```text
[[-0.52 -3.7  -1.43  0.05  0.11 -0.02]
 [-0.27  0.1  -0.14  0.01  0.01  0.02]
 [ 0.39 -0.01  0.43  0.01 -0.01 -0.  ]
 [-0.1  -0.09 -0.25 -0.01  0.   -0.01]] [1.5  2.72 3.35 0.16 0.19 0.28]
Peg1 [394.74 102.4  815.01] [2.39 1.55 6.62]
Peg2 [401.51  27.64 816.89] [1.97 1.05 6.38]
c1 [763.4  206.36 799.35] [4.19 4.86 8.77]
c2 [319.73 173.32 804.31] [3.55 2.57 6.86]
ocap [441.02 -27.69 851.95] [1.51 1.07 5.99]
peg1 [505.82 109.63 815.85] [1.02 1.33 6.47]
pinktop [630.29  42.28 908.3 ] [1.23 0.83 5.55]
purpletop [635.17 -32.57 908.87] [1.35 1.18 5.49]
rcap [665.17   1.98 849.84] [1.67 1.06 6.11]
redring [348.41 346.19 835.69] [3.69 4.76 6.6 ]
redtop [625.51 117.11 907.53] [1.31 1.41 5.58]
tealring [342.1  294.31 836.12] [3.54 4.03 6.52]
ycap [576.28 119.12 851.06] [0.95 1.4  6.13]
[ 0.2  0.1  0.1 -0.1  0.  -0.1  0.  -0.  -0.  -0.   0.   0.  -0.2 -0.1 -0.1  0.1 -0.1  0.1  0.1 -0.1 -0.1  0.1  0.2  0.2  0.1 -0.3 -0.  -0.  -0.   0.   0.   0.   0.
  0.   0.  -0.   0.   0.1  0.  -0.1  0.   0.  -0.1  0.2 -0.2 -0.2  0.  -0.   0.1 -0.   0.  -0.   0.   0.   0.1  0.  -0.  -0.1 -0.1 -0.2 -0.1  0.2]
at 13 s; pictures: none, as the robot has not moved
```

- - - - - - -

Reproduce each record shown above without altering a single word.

```text
[[-0.52 -3.7  -1.43  0.05  0.11 -0.02]
 [-0.27  0.1  -0.14  0.01  0.01  0.02]
 [ 0.39 -0.01  0.43  0.01 -0.01 -0.  ]
 [-0.1  -0.09 -0.25 -0.01  0.   -0.01]] [1.5  2.72 3.35 0.16 0.19 0.28]
Peg1 [394.74 102.4  815.01] [2.39 1.55 6.62]
Peg2 [401.51  27.64 816.89] [1.97 1.05 6.38]
c1 [763.4  206.36 799.35] [4.19 4.86 8.77]
c2 [319.73 173.32 804.31] [3.55 2.57 6.86]
ocap [441.02 -27.69 851.95] [1.51 1.07 5.99]
peg1 [505.82 109.63 815.85] [1.02 1.33 6.47]
pinktop [630.29  42.28 908.3 ] [1.23 0.83 5.55]
purpletop [635.17 -32.57 908.87] [1.35 1.18 5.49]
rcap [665.17   1.98 849.84] [1.67 1.06 6.11]
redring [348.41 346.19 835.69] [3.69 4.76 6.6 ]
redtop [625.51 117.11 907.53] [1.31 1.41 5.58]
tealring [342.1  294.31 836.12] [3.54 4.03 6.52]
ycap [576.28 119.12 851.06] [0.95 1.4  6.13]
[ 0.2  0.1  0.1 -0.1  0.  -0.1  0.  -0.  -0.  -0.   0.   0.  -0.2 -0.1 -0.1  0.1 -0.1  0.1  0.1 -0.1 -0.1  0.1  0.2  0.2  0.1 -0.3 -0.  -0.  -0.   0.   0.   0.   0.
  0.   0.  -0.   0.   0.1  0.  -0.1  0.   0.  -0.1  0.2 -0.2 -0.2  0.  -0.   0.1 -0.   0.  -0.   0.   0.   0.1  0.  -0.  -0.1 -0.1 -0.2 -0.1  0.2]
at 13 s; pictures: none, as the robot has not moved
```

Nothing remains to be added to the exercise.